Parsons Bookshop

brendan_lynch-parsons“Parsons Bookshop: At the Heart of Bohemian Dublin 1949-1989”

For forty years from 1949, Parsons Bookshop was a Dublin literary landmark and meeting place.

Situated on the crest of Baggot Street’s Grand Canal bridge, it defined the Bohemian quarter of writers and artists known as Baggotonia. Owned by May O’Flaherty, who was ably assisted by Mary King and three other ladies, the shop played a major role in Ireland’s literary and cultural development.
Parsons was second home to Brendan Behan and Patrick Kavanagh. Other customers included Flann O’Brien, Liam O’Flaherty, Frank O’Connor, Mary Lavin, Nobel Prizewinner Seamus Heaney and artists Patrick Pye, John Behan and Noel Lewis.

This chronicle of a very special establishment is illustrated by over sixty photographs.

Review Excerpts

Irish Independent: “Brendan Lynch has provided an affectionate account.”

Sunday Business Post: “Personalities crowd every page to make the book come alive. They move in and out of chapters almost as they moved in and out of the shop, disappearing and then reappearing, older but just as wild, in yet some other story. …In an age of book chains and computerised ordering…. it may be hard for a younger reader to imagine a world this intimate, but Lynch’s book is an excellent place to start.”

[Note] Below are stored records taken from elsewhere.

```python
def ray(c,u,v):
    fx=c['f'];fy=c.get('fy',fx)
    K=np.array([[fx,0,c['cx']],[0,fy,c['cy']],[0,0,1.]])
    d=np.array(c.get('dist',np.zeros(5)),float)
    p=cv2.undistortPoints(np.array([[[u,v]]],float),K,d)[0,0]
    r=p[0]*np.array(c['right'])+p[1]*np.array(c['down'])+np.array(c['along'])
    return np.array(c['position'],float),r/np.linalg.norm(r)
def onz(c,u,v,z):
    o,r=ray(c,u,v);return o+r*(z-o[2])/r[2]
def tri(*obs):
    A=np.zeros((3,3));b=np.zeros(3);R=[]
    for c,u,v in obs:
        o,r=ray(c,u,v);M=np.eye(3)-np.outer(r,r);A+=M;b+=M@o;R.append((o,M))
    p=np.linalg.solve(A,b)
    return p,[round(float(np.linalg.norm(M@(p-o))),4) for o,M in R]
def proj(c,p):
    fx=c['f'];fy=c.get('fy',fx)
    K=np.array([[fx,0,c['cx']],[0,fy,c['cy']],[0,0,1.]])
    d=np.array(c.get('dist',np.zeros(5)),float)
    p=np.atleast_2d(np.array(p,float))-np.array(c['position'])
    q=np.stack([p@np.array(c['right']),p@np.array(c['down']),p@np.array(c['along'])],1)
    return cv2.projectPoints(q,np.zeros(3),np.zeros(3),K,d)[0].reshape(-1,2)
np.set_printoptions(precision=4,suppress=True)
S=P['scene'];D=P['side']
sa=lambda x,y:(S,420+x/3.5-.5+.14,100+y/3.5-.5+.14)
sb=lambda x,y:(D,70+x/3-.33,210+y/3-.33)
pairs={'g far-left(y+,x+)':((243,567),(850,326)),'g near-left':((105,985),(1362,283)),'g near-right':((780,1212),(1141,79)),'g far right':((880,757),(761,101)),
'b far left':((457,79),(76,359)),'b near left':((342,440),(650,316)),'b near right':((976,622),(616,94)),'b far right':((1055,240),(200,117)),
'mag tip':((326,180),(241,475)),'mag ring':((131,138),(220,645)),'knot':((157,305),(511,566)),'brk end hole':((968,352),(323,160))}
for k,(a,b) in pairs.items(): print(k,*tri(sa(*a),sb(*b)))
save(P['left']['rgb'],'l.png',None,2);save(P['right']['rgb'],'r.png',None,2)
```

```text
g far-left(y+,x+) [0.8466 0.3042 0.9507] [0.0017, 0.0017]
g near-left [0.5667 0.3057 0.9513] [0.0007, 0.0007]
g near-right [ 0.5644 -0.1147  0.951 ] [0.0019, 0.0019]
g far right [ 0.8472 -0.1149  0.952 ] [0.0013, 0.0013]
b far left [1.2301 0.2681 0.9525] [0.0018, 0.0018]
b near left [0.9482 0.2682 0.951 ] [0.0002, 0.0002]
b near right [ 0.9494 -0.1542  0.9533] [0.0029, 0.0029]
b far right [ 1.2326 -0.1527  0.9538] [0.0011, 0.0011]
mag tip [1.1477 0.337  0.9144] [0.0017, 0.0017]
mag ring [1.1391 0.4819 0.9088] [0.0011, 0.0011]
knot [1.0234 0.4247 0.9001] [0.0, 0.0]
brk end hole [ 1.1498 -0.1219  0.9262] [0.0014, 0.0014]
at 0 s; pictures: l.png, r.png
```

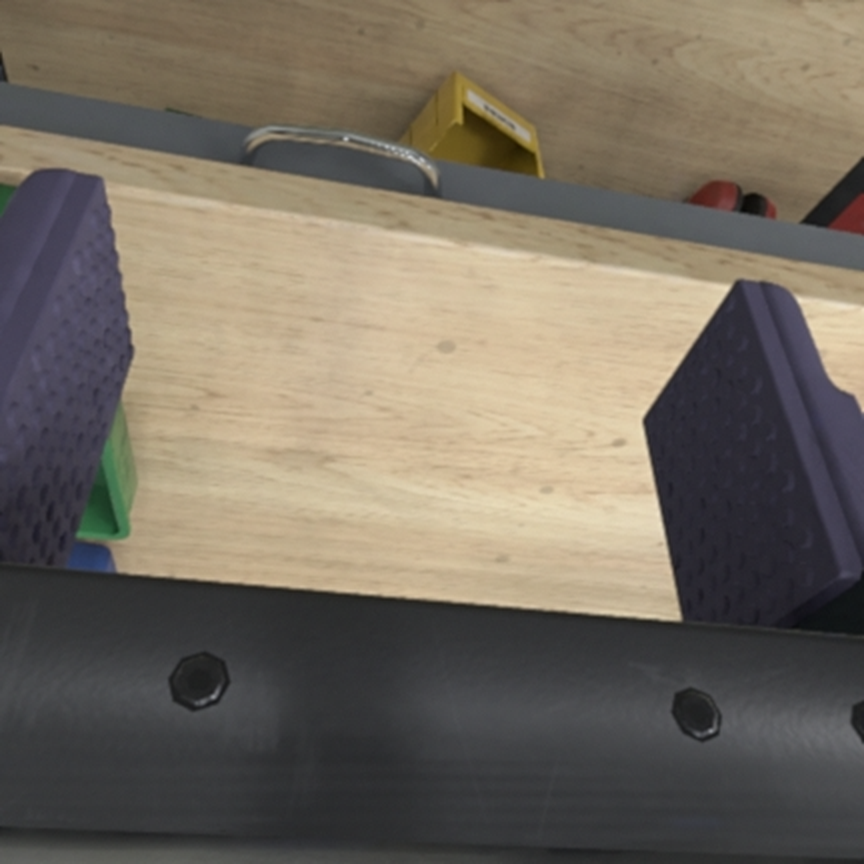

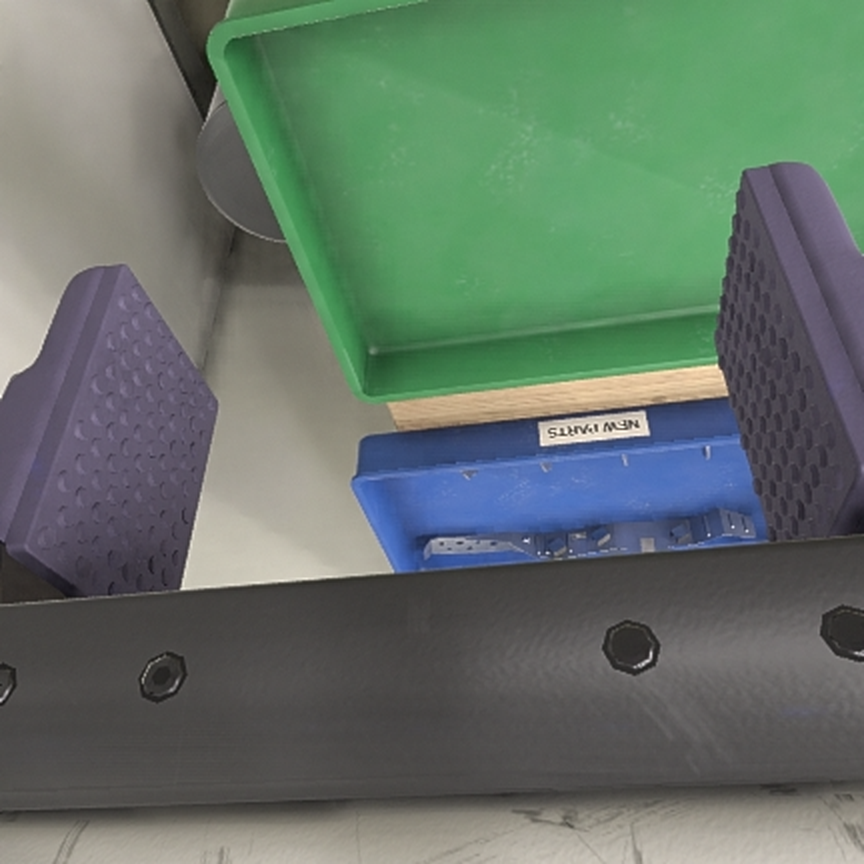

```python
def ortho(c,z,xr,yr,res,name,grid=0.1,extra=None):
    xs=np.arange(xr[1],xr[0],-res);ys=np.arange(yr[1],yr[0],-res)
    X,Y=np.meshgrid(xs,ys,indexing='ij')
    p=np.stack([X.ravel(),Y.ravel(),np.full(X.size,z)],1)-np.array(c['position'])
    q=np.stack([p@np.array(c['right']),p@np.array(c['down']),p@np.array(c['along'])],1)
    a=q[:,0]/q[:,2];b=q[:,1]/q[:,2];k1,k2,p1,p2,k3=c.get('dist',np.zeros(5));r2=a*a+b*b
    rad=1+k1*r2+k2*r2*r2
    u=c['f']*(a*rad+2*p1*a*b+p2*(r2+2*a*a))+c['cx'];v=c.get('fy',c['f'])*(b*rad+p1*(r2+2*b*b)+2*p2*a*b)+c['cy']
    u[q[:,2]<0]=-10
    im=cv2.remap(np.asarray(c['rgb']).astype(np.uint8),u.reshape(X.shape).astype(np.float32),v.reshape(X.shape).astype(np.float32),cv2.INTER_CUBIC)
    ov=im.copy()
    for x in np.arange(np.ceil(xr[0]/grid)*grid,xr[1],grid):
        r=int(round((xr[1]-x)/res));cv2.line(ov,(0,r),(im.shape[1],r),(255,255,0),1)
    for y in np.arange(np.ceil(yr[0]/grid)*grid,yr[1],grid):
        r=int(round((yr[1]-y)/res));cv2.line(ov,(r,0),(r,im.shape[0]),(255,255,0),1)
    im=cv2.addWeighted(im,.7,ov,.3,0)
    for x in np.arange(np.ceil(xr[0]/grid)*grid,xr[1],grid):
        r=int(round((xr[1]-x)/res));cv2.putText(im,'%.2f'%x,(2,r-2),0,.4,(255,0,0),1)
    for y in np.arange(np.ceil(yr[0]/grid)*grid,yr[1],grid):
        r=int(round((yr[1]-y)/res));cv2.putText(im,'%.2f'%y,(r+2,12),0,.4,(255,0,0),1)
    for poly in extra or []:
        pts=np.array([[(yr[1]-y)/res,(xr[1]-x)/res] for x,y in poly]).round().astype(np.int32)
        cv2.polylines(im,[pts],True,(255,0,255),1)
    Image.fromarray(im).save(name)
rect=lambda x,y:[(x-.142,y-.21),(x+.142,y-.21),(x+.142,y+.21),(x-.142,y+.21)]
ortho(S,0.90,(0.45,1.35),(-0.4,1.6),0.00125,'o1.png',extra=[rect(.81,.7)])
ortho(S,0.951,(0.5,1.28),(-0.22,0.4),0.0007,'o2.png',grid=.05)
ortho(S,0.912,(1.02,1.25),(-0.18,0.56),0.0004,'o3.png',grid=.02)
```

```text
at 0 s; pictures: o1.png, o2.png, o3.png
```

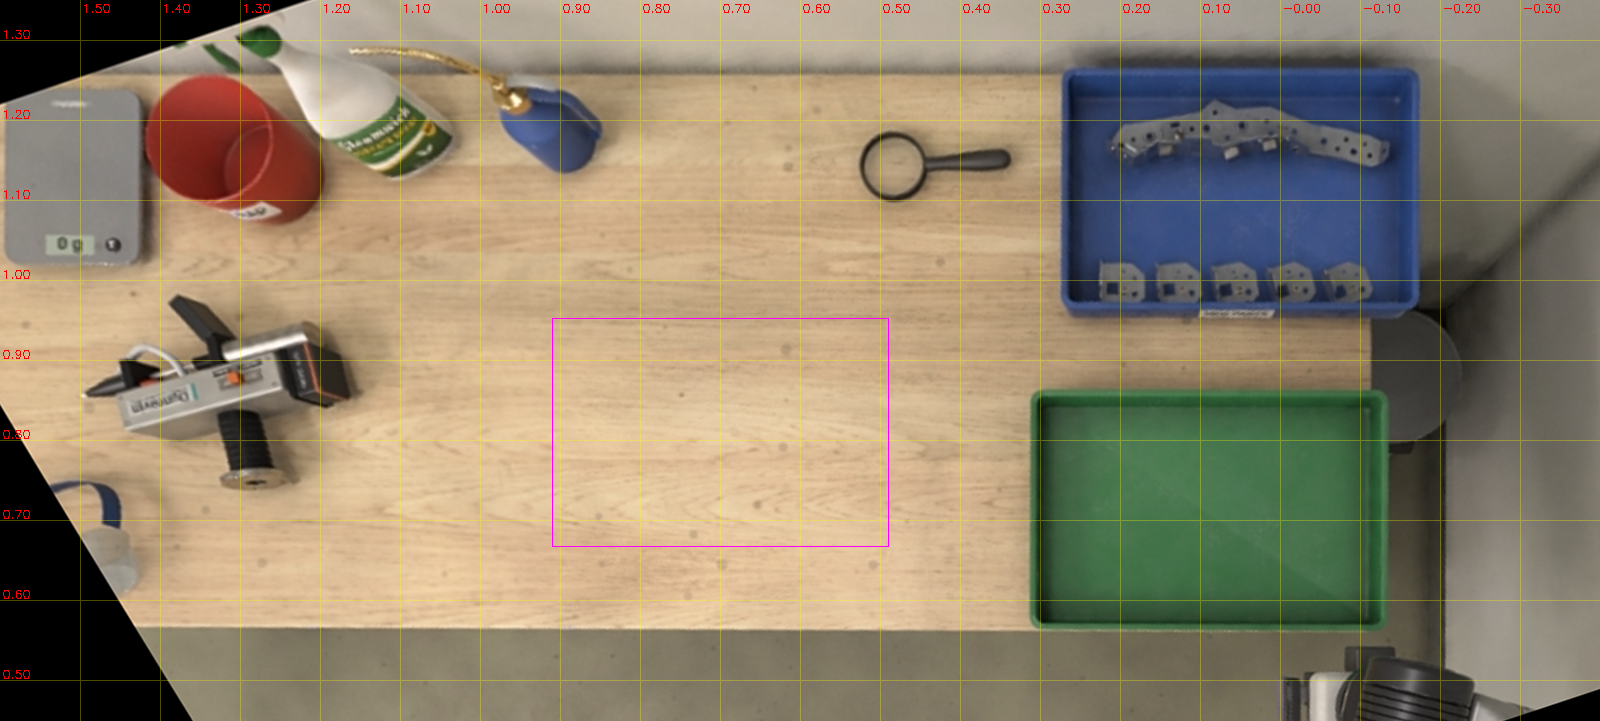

Metro: “Brendan Lynch wonderfully evokes the halcyon days of this venerable institution….. amid the tears there is much love and laughter in this moreish, freewheeling account of bohemian pre-Celtic Tiger Dublin.”

Library Review (USA): “Lynch has written a scholarly book as addictive as an issue of Hello! … an intimate, eccentric, and loving look into a time and a place (Parsons) that are now gone. Recommended for large public and academic libraries with Anglo-Irish literature collections.”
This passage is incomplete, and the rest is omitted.